Carrier of last resort was a regulation created “to make sure that no Alaskan who lived in an area that could get phone service was left without phone service,” Kiehl said.
SB 83 removed that provision from state law and didn’t provide an effective replacement, Kiehl said.
In an analysis from the bill’s sponsor, the late Sen. Chris Birch, R-Anchorage, “a carrier of last resort is a telecommunications company that commits (or is required by existing regulation) to provide service to any customer in a service area that requests it, even if serving that customer would not be economically viable at prevailing rates.”
SB 83 states that the RCA commission may not designate a carrier of last resort. Kiehl tried to introduce an amendment that would’ve removed the word “not” from the legislation, but that effort failed.
“With this bill we don’t have enough protection for small, remote communities,” Kiehl said.
But the bill’s advocates say that protections do remain.
“That is a misperception,” said Executive Director of the Alaska Telecom Association, Christine O’Connor in a phone interview Thursday.
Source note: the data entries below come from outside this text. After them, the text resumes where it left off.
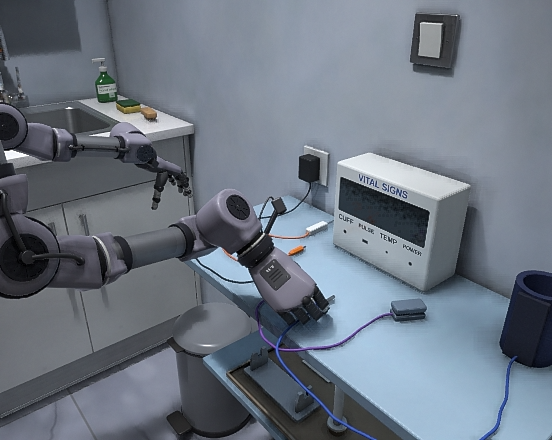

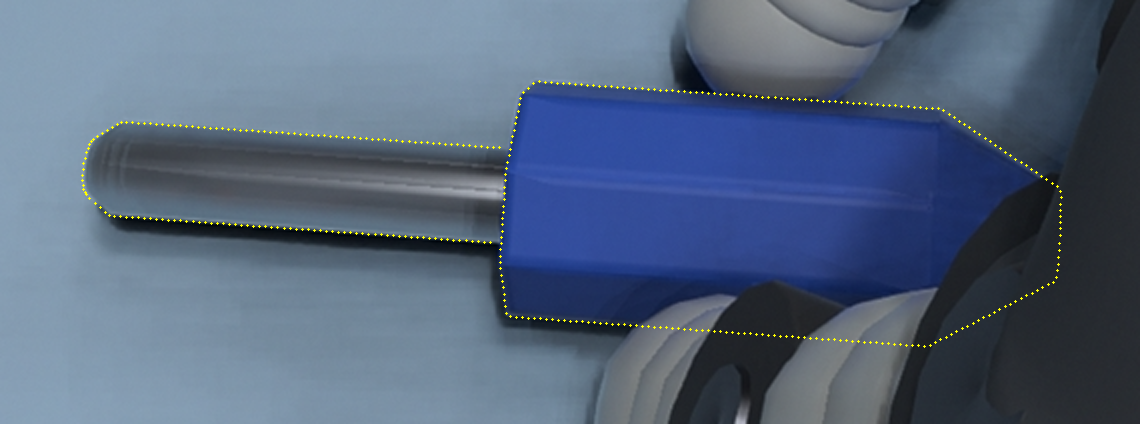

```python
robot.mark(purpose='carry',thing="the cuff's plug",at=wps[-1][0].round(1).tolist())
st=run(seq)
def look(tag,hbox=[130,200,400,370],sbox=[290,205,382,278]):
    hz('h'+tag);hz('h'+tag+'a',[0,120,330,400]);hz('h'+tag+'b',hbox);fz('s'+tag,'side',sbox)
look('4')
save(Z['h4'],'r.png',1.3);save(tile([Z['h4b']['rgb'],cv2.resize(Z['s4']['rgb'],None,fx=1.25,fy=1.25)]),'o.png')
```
While the carrier of last resort law was removed, other laws remain that protect communities from companies pulling service.
An Alaska statute which remains on the books (AS 42.05.261 A) say that once a company has been issued a certificate of public convenience and necessity, the certificate needed for certain kinds of telecommunications operations, that company cannot simply abandon an area.
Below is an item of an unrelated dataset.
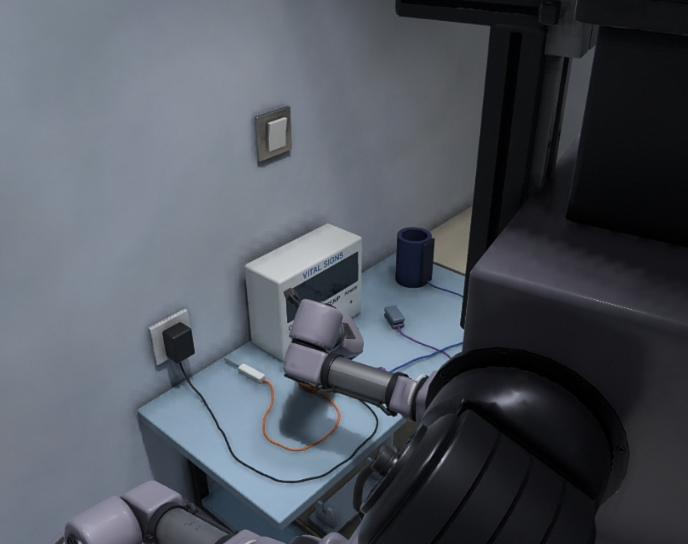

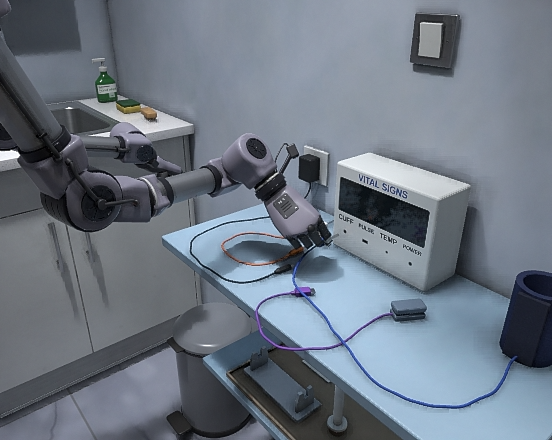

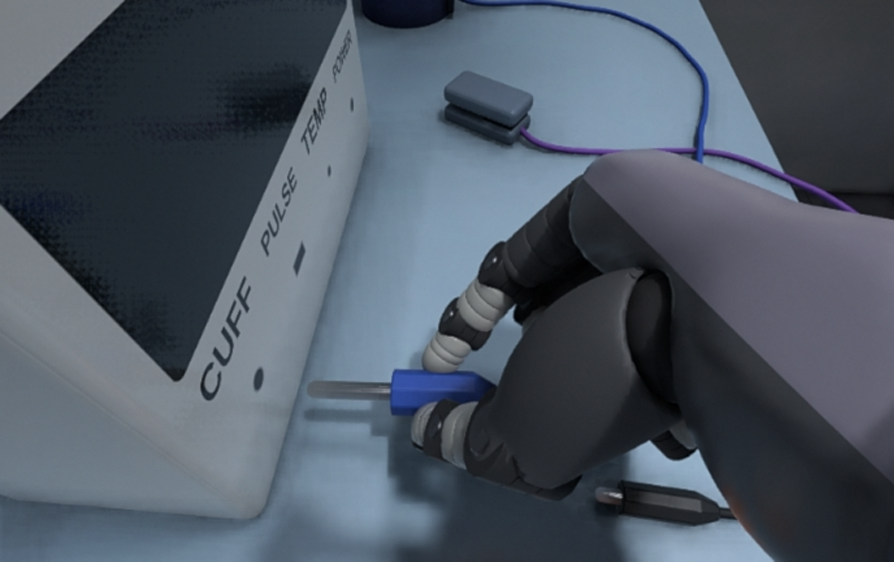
“A public utility may not discontinue or abandon a service for which a certificate has been issued,” unless “the commission finds that the continued service is not required by public convenience and necessity,” the statute says.
A high bar, O’Connor said.
“It’s a two-year docket with multiple hearings for public input,” where the company has to show that it’s in the public interest to discontinue service.
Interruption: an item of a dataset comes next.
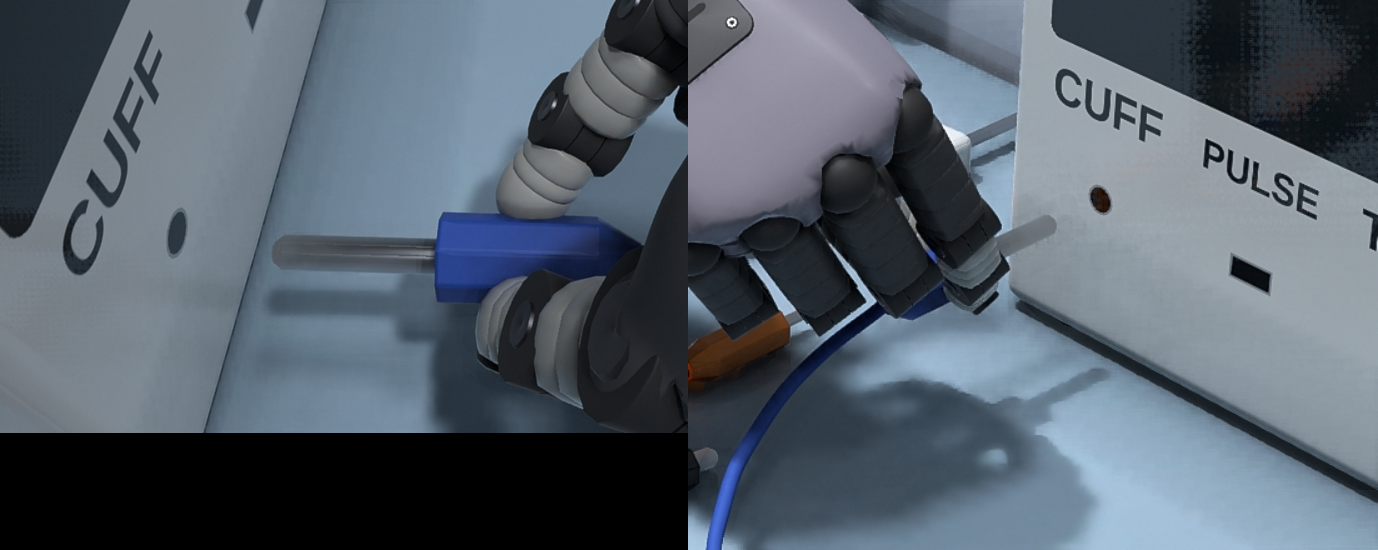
“The certificate is a one-way door,” O’Connor said. “If you want to discontinue you have to go through the (RCA) commission.”
A similar version of this same bill was before the legislature last year. During the hearings for that bill, Senate Bill 205, then-RCA commissioner Stephen McAlpine expressed skepticism that consumers would still be protected if carrier of last resort protections were removed.
“If (a company) ignores the service they’ve promised to deliver…and I’ll state for the record I believe they do, what do you think the Commission should do about that?” McAlpine asked O’Connor at a March 14, 2018 meeting, according to public records.
“The Commission has the authority to examine that with the company involved,” O’Connor said.
Ultimately, RCA ended up supporting the bill. O’Connor said at the signing ceremony RCA Commissioner Robert Pickett noted that the bill would end up saving both the industry and the RCA a lot of time and money.
The bill removed a labor-intensive process of filling updates with the Commission that both the industry and the RCA had agreed no longer served any benefit.
Kiehl remained unconvinced that sufficient protections were in place. He said he didn’t believe any companies were going to pull their service from any communities, just that he wanted more assurance that service would remain.
“There are endless tools available to the corporate lawyer,” he said.